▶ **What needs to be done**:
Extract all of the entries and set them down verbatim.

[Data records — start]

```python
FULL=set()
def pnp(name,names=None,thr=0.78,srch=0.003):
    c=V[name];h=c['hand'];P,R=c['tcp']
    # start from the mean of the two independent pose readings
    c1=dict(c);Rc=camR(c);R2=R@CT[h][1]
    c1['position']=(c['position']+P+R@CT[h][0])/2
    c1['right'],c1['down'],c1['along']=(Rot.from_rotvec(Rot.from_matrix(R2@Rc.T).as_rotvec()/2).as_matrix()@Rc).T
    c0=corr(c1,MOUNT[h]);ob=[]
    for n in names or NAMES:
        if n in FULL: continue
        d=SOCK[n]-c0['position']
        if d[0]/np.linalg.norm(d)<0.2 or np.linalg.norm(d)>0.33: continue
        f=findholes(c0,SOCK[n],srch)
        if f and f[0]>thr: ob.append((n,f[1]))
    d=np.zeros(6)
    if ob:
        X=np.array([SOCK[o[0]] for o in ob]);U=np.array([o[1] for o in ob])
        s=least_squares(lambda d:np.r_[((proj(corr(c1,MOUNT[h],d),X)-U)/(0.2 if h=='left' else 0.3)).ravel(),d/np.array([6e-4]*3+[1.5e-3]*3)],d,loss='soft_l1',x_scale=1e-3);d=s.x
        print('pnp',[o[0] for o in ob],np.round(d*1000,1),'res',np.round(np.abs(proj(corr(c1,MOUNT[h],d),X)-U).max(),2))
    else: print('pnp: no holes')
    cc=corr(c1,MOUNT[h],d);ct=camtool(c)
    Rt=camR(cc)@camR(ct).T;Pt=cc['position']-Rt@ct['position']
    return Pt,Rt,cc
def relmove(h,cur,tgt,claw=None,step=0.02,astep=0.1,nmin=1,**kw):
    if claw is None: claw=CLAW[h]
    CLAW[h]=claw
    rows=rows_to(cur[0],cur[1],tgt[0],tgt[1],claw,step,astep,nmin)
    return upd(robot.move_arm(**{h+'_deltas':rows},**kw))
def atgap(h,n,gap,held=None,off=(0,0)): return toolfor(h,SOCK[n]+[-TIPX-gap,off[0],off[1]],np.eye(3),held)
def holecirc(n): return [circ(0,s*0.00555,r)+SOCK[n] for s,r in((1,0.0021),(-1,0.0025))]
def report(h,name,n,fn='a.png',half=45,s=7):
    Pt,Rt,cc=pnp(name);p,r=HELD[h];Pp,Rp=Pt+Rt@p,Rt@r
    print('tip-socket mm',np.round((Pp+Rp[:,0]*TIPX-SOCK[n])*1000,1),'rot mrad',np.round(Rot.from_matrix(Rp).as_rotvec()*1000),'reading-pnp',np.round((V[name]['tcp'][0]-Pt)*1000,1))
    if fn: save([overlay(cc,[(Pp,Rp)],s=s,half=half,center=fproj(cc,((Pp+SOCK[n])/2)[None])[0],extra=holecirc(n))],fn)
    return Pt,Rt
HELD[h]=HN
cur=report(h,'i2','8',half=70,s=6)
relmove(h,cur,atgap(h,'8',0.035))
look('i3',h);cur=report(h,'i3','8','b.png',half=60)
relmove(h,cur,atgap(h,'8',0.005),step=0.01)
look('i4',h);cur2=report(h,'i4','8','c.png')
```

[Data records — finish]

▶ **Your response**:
```python
FULL=set()
def pnp(name,names=None,thr=0.78,srch=0.003):
    c=V[name];h=c['hand'];P,R=c['tcp']
    # start from the mean of the two independent pose readings
    c1=dict(c);Rc=camR(c);R2=R@CT[h][1]
    c1['position']=(c['position']+P+R@CT[h][0])/2
    c1['right'],c1['down'],c1['along']=(Rot.from_rotvec(Rot.from_matrix(R2@Rc.T).as_rotvec()/2).as_matrix()@Rc).T
    c0=corr(c1,MOUNT[h]);ob=[]
    for n in names or NAMES:
        if n in FULL: continue
        d=SOCK[n]-c0['position']
        if d[0]/np.linalg.norm(d)<0.2 or np.linalg.norm(d)>0.33: continue
        f=findholes(c0,SOCK[n],srch)
        if f and f[0]>thr: ob.append((n,f[1]))
    d=np.zeros(6)
    if ob:
        X=np.array([SOCK[o[0]] for o in ob]);U=np.array([o[1] for o in ob])
        s=least_squares(lambda d:np.r_[((proj(corr(c1,MOUNT[h],d),X)-U)/(0.2 if h=='left' else 0.3)).ravel(),d/np.array([6e-4]*3+[1.5e-3]*3)],d,loss='soft_l1',x_scale=1e-3);d=s.x
        print('pnp',[o[0] for o in ob],np.round(d*1000,1),'res',np.round(np.abs(proj(corr(c1,MOUNT[h],d),X)-U).max(),2))
    else: print('pnp: no holes')
    cc=corr(c1,MOUNT[h],d);ct=camtool(c)
    Rt=camR(cc)@camR(ct).T;Pt=cc['position']-Rt@ct['position']
    return Pt,Rt,cc
def relmove(h,cur,tgt,claw=None,step=0.02,astep=0.1,nmin=1,**kw):
    if claw is None: claw=CLAW[h]
    CLAW[h]=claw
    rows=rows_to(cur[0],cur[1],tgt[0],tgt[1],claw,step,astep,nmin)
    return upd(robot.move_arm(**{h+'_deltas':rows},**kw))
def atgap(h,n,gap,held=None,off=(0,0)): return toolfor(h,SOCK[n]+[-TIPX-gap,off[0],off[1]],np.eye(3),held)
def holecirc(n): return [circ(0,s*0.00555,r)+SOCK[n] for s,r in((1,0.0021),(-1,0.0025))]
def report(h,name,n,fn='a.png',half=45,s=7):
    Pt,Rt,cc=pnp(name);p,r=HELD[h];Pp,Rp=Pt+Rt@p,Rt@r
    print('tip-socket mm',np.round((Pp+Rp[:,0]*TIPX-SOCK[n])*1000,1),'rot mrad',np.round(Rot.from_matrix(Rp).as_rotvec()*1000),'reading-pnp',np.round((V[name]['tcp'][0]-Pt)*1000,1))
    if fn: save([overlay(cc,[(Pp,Rp)],s=s,half=half,center=fproj(cc,((Pp+SOCK[n])/2)[None])[0],extra=holecirc(n))],fn)
    return Pt,Rt
HELD[h]=HN
cur=report(h,'i2','8',half=70,s=6)
relmove(h,cur,atgap(h,'8',0.035))
look('i3',h);cur=report(h,'i3','8','b.png',half=60)
relmove(h,cur,atgap(h,'8',0.005),step=0.01)
look('i4',h);cur2=report(h,'i4','8','c.png')
```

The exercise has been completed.